Он начинает трястись, и в этот момент дверь в кабинет открывается, и я даже не удивляюсь, когда на пороге появляется сестра Ники. Елена, кажется, хотя они все называют ее Алёной, как будто ей двенадцать и впереди вся грёбаная жизнь. Она сразу оценивает обстановку - мне хорошо знаком этот пытливый взгляд, безошибочно направленный в нужные места. Потому что я сам так делаю.

За это я ее и ненавижу. Сучка, конечно, не соперник мне, но знает правила игры и владеет парочкой тех же приемов.

— Что меня удивляет, - без приветствия говорит она, переступая порог и намеренно оставляя дверь открытой, - так это почему совершенно посторонний человек ходит на прием к лечащему врачу моего племянника чаще, чем его ближайшие родственники.

Она говорит это тем самым подчеркнутым тоном, от которого, как предполагается, мы оба должны тут же раскаяться во всех грехах. Даже тех, которые не имеют к ситуации абсолютно никакого отношения. Вот в таких ситуациях и сыпятся слабаки вроде этого докторишки.

— Посторонний? - Я как бы между прочим покручиваю обручальное кольцо на пальце. - Но, впрочем, Елена, я с удовольствием обсужу с вами тему «посторонних и близких». Мы с доктором только что как раз говорили на эту тему.

Сучка стреляет в Орехова взглядом, но я вовремя загораживаю труса своей спиной. Со стороны все выглядит так, будто я просто встал, чтобы смотреть прямо в лицо своей собеседницы, так что ей остается только поджать нижнюю губу в бессильной злобе.

— Видите ли в чем дело. - Я говорю максимально официальным обезличенным тоном, за которым трудно угадать любую предвзятость. Если выскочка и захочет к чему-то придраться - подозрительной истеричкой в этом случае выглядеть будет именно она. - Пока доктора делают все возможное, чтобы помочь Коле - надо отметить их титанические усилия на фоне общего запущенного состояния здоровья мальчика - ситуация в любой момент может измениться.
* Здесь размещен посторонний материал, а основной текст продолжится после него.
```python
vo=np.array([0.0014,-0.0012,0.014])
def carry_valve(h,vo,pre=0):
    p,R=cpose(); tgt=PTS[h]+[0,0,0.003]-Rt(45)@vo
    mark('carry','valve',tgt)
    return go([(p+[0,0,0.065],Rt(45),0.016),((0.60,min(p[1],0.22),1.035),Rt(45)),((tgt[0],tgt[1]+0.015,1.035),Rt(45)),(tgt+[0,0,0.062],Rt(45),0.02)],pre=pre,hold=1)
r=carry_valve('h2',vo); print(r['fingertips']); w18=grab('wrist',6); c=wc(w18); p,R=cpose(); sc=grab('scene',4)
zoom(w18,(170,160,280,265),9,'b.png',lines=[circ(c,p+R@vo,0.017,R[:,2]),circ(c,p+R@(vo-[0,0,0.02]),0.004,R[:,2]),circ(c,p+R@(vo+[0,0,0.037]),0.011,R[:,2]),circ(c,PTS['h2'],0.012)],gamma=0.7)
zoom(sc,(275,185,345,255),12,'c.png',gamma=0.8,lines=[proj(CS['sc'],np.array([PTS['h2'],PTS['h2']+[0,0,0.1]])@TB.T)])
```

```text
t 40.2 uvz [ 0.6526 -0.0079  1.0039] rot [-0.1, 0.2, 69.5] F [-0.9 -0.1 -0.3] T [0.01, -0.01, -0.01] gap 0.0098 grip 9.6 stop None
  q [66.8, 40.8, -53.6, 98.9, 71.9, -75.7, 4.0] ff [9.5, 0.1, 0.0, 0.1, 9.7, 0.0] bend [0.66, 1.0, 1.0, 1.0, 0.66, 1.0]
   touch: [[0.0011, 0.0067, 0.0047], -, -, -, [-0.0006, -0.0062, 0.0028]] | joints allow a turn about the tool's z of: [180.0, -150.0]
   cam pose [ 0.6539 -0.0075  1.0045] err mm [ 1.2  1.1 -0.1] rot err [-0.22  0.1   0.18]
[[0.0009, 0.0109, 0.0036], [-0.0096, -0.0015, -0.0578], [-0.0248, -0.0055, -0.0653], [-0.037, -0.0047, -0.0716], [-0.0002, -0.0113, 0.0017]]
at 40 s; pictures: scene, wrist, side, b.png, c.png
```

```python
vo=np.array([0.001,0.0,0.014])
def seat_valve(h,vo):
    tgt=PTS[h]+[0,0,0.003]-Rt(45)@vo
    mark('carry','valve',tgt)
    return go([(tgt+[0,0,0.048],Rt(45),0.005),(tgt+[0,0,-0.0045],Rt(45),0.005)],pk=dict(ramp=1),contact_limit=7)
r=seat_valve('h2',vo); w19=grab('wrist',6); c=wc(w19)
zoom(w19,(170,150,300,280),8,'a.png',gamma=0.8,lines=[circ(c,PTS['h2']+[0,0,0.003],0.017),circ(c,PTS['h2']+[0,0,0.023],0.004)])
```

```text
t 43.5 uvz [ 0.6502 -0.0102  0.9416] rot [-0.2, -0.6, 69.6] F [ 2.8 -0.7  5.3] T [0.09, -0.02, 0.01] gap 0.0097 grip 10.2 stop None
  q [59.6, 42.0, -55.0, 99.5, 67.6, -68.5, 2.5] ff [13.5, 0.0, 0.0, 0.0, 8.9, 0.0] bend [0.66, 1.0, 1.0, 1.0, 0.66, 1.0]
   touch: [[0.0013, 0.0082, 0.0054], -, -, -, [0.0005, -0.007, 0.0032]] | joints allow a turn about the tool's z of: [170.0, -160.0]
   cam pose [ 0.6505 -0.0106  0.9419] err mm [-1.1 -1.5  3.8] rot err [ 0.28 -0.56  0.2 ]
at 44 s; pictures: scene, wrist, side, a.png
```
И обстоятельства могут сложиться таким образом, что могут потребоваться подписи на… ммм… определенных документах. Формальность, конечно же, но ее никто не отменял. И даже я, со всеми своими связями и искренним желание помочь, не могу стоять над законом. И вот тут возникает закономерный вопрос о том, кто, в случае необходимости, будет подписывать документы. Мать мальчика, насколько мне известно, в данный момент отсутствует на территории страны, а его отец вообще существует только как запись в свидетельстве о рождении. Эти обстоятельства крайне сильно все усложняют. Не говоря уже о том, что они же напрямую ставят под угрозу жизнь ребенка.